(Domestic International Sales Corporation)
by Walter M. Seltzer
The Domestic International Sales Corporation legislation
was enacted, on December 10,1971, to provide U.S.
firms with a tax incentive to encourage their increased
export activity. The United States has suffered a steadily
worsening balance of payments position; the Interest
Equalization Tax and, subsequently, the Foreign Direct
Investment Program are evidence of the concern over
the recurring large deficits. Had it not been for her trade
surplus, the international payments deficits of the U.S.
would have been much greater. But that trade balance
has declined steadily in the past several years. DISC is
designed to enhance the competitive position of the U.S.
producer in the international marketplace and thereby
help reverse the unfavorable trend in those balances.
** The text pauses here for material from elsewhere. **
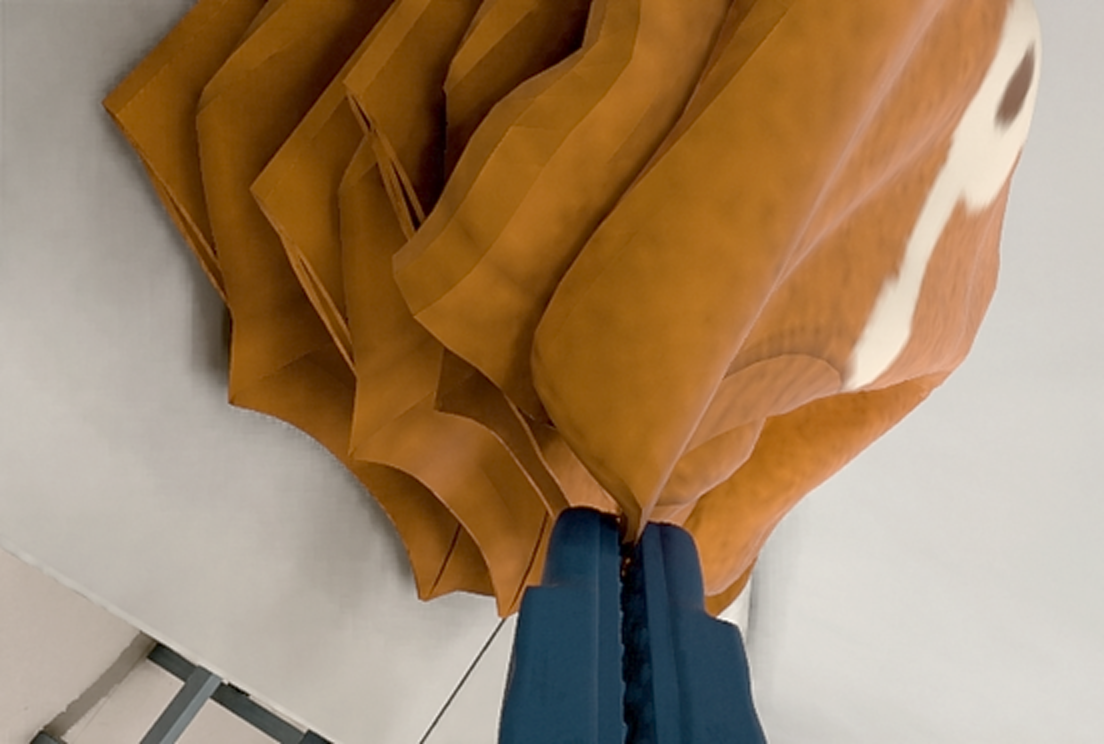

A nonmanufacturing or producing U.S. corporation
which has only one class of shares with a value of at
least $2,500 and which meets certain tests with regard
to its receipts and assets—substantially all receipts and
assets must be "export-related"—can elect to be a
DISC. Once a valid election is made, tax may be deferred
on one half of the corporation's export profits; the other
half is currently taxable to its shareholders as a dividend,
whether or not actually distributed. A U.S. manufacturer,
regardless of its relationship to the DISC, can
borrow the DISC'S tax-deferred profits—the producer's
loan—for use in the U.S.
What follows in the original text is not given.